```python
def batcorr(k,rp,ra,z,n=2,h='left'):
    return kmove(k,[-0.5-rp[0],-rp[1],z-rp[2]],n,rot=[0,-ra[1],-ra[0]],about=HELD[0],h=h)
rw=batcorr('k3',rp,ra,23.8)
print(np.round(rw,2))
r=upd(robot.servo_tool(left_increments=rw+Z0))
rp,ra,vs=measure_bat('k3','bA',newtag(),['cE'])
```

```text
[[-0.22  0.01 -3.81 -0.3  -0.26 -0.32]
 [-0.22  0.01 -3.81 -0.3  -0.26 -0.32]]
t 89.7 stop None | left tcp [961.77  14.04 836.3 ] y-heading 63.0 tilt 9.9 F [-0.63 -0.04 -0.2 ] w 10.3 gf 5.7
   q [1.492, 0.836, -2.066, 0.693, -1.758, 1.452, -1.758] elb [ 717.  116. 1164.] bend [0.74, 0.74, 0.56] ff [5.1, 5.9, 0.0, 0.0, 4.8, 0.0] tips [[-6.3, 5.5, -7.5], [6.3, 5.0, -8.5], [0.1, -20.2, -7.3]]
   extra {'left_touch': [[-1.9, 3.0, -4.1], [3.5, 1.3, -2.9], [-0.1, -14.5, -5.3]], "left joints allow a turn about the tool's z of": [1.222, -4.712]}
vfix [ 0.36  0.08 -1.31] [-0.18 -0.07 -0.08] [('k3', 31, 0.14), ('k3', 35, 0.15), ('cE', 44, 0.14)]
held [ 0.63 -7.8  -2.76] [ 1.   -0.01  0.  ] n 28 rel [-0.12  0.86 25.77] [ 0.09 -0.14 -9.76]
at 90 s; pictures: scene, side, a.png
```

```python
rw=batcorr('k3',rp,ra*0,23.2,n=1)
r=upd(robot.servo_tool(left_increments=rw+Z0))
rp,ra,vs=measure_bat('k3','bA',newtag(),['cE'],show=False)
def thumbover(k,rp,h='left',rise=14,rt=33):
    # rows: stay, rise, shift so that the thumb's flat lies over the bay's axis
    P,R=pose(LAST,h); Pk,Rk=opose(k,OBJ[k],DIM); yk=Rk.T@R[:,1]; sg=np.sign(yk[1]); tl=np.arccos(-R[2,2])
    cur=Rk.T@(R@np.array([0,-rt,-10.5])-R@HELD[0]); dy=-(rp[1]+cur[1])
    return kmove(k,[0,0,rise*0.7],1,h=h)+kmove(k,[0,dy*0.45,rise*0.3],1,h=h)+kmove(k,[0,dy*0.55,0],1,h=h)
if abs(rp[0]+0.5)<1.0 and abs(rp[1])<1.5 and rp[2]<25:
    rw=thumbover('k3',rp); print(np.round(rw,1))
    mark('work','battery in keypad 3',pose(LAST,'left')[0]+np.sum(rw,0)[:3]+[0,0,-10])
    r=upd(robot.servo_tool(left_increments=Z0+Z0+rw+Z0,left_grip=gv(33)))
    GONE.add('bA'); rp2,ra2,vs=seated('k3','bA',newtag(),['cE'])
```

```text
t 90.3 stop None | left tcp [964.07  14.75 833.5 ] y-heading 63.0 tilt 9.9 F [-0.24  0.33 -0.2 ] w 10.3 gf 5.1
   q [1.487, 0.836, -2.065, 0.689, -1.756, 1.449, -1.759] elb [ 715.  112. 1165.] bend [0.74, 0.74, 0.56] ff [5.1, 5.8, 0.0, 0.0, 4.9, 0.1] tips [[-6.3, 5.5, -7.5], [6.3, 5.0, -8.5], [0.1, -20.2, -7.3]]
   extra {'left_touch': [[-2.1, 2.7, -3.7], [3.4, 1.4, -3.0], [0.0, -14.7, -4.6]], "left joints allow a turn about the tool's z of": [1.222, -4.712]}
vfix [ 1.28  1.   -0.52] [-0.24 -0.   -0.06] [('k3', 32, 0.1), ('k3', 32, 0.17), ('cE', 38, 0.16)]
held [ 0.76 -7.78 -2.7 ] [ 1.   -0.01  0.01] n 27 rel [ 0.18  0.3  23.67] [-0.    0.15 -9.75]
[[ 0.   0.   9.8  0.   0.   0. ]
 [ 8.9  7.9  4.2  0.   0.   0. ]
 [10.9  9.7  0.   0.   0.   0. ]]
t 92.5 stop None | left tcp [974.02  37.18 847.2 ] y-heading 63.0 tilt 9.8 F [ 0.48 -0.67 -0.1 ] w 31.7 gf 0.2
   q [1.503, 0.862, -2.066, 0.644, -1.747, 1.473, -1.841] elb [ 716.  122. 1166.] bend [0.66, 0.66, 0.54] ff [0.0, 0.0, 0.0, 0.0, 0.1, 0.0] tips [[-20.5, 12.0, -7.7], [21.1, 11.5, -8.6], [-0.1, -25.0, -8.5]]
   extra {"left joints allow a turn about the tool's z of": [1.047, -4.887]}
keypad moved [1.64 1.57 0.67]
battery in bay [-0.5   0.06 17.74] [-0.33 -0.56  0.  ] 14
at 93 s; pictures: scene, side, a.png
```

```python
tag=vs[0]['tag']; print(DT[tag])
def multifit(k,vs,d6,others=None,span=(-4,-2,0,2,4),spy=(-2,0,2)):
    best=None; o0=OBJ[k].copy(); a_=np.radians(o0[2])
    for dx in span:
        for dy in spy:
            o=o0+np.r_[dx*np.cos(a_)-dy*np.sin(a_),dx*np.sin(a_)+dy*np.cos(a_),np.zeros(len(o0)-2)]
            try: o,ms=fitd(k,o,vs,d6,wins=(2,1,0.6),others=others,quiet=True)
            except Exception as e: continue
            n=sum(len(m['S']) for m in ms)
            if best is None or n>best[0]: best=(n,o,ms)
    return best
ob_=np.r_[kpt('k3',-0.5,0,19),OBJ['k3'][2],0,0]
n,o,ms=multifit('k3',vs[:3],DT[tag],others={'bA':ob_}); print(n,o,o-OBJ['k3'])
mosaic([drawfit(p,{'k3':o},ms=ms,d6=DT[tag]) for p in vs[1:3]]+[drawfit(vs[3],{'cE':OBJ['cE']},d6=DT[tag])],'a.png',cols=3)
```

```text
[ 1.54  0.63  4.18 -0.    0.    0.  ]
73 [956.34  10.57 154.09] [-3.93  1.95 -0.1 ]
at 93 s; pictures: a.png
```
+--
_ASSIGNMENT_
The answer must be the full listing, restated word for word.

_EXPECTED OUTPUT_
```python
def batcorr(k,rp,ra,z,n=2,h='left'):
    return kmove(k,[-0.5-rp[0],-rp[1],z-rp[2]],n,rot=[0,-ra[1],-ra[0]],about=HELD[0],h=h)
rw=batcorr('k3',rp,ra,23.8)
print(np.round(rw,2))
r=upd(robot.servo_tool(left_increments=rw+Z0))
rp,ra,vs=measure_bat('k3','bA',newtag(),['cE'])
```

```text
[[-0.22  0.01 -3.81 -0.3  -0.26 -0.32]
 [-0.22  0.01 -3.81 -0.3  -0.26 -0.32]]
t 89.7 stop None | left tcp [961.77  14.04 836.3 ] y-heading 63.0 tilt 9.9 F [-0.63 -0.04 -0.2 ] w 10.3 gf 5.7
   q [1.492, 0.836, -2.066, 0.693, -1.758, 1.452, -1.758] elb [ 717.  116. 1164.] bend [0.74, 0.74, 0.56] ff [5.1, 5.9, 0.0, 0.0, 4.8, 0.0] tips [[-6.3, 5.5, -7.5], [6.3, 5.0, -8.5], [0.1, -20.2, -7.3]]
   extra {'left_touch': [[-1.9, 3.0, -4.1], [3.5, 1.3, -2.9], [-0.1, -14.5, -5.3]], "left joints allow a turn about the tool's z of": [1.222, -4.712]}
vfix [ 0.36  0.08 -1.31] [-0.18 -0.07 -0.08] [('k3', 31, 0.14), ('k3', 35, 0.15), ('cE', 44, 0.14)]
held [ 0.63 -7.8  -2.76] [ 1.   -0.01  0.  ] n 28 rel [-0.12  0.86 25.77] [ 0.09 -0.14 -9.76]
at 90 s; pictures: scene, side, a.png
```

```python
rw=batcorr('k3',rp,ra*0,23.2,n=1)
r=upd(robot.servo_tool(left_increments=rw+Z0))
rp,ra,vs=measure_bat('k3','bA',newtag(),['cE'],show=False)
def thumbover(k,rp,h='left',rise=14,rt=33):
    # rows: stay, rise, shift so that the thumb's flat lies over the bay's axis
    P,R=pose(LAST,h); Pk,Rk=opose(k,OBJ[k],DIM); yk=Rk.T@R[:,1]; sg=np.sign(yk[1]); tl=np.arccos(-R[2,2])
    cur=Rk.T@(R@np.array([0,-rt,-10.5])-R@HELD[0]); dy=-(rp[1]+cur[1])
    return kmove(k,[0,0,rise*0.7],1,h=h)+kmove(k,[0,dy*0.45,rise*0.3],1,h=h)+kmove(k,[0,dy*0.55,0],1,h=h)
if abs(rp[0]+0.5)<1.0 and abs(rp[1])<1.5 and rp[2]<25:
    rw=thumbover('k3',rp); print(np.round(rw,1))
    mark('work','battery in keypad 3',pose(LAST,'left')[0]+np.sum(rw,0)[:3]+[0,0,-10])
    r=upd(robot.servo_tool(left_increments=Z0+Z0+rw+Z0,left_grip=gv(33)))
    GONE.add('bA'); rp2,ra2,vs=seated('k3','bA',newtag(),['cE'])
```

```text
t 90.3 stop None | left tcp [964.07  14.75 833.5 ] y-heading 63.0 tilt 9.9 F [-0.24  0.33 -0.2 ] w 10.3 gf 5.1
   q [1.487, 0.836, -2.065, 0.689, -1.756, 1.449, -1.759] elb [ 715.  112. 1165.] bend [0.74, 0.74, 0.56] ff [5.1, 5.8, 0.0, 0.0, 4.9, 0.1] tips [[-6.3, 5.5, -7.5], [6.3, 5.0, -8.5], [0.1, -20.2, -7.3]]
   extra {'left_touch': [[-2.1, 2.7, -3.7], [3.4, 1.4, -3.0], [0.0, -14.7, -4.6]], "left joints allow a turn about the tool's z of": [1.222, -4.712]}
vfix [ 1.28  1.   -0.52] [-0.24 -0.   -0.06] [('k3', 32, 0.1), ('k3', 32, 0.17), ('cE', 38, 0.16)]
held [ 0.76 -7.78 -2.7 ] [ 1.   -0.01  0.01] n 27 rel [ 0.18  0.3  23.67] [-0.    0.15 -9.75]
[[ 0.   0.   9.8  0.   0.   0. ]
 [ 8.9  7.9  4.2  0.   0.   0. ]
 [10.9  9.7  0.   0.   0.   0. ]]
t 92.5 stop None | left tcp [974.02  37.18 847.2 ] y-heading 63.0 tilt 9.8 F [ 0.48 -0.67 -0.1 ] w 31.7 gf 0.2
   q [1.503, 0.862, -2.066, 0.644, -1.747, 1.473, -1.841] elb [ 716.  122. 1166.] bend [0.66, 0.66, 0.54] ff [0.0, 0.0, 0.0, 0.0, 0.1, 0.0] tips [[-20.5, 12.0, -7.7], [21.1, 11.5, -8.6], [-0.1, -25.0, -8.5]]
   extra {"left joints allow a turn about the tool's z of": [1.047, -4.887]}
keypad moved [1.64 1.57 0.67]
battery in bay [-0.5   0.06 17.74] [-0.33 -0.56  0.  ] 14
at 93 s; pictures: scene, side, a.png
```

```python
tag=vs[0]['tag']; print(DT[tag])
def multifit(k,vs,d6,others=None,span=(-4,-2,0,2,4),spy=(-2,0,2)):
    best=None; o0=OBJ[k].copy(); a_=np.radians(o0[2])
    for dx in span:
        for dy in spy:
            o=o0+np.r_[dx*np.cos(a_)-dy*np.sin(a_),dx*np.sin(a_)+dy*np.cos(a_),np.zeros(len(o0)-2)]
            try: o,ms=fitd(k,o,vs,d6,wins=(2,1,0.6),others=others,quiet=True)
            except Exception as e: continue
            n=sum(len(m['S']) for m in ms)
            if best is None or n>best[0]: best=(n,o,ms)
    return best
ob_=np.r_[kpt('k3',-0.5,0,19),OBJ['k3'][2],0,0]
n,o,ms=multifit('k3',vs[:3],DT[tag],others={'bA':ob_}); print(n,o,o-OBJ['k3'])
mosaic([drawfit(p,{'k3':o},ms=ms,d6=DT[tag]) for p in vs[1:3]]+[drawfit(vs[3],{'cE':OBJ['cE']},d6=DT[tag])],'a.png',cols=3)
```

```text
[ 1.54  0.63  4.18 -0.    0.    0.  ]
73 [956.34  10.57 154.09] [-3.93  1.95 -0.1 ]
at 93 s; pictures: a.png
```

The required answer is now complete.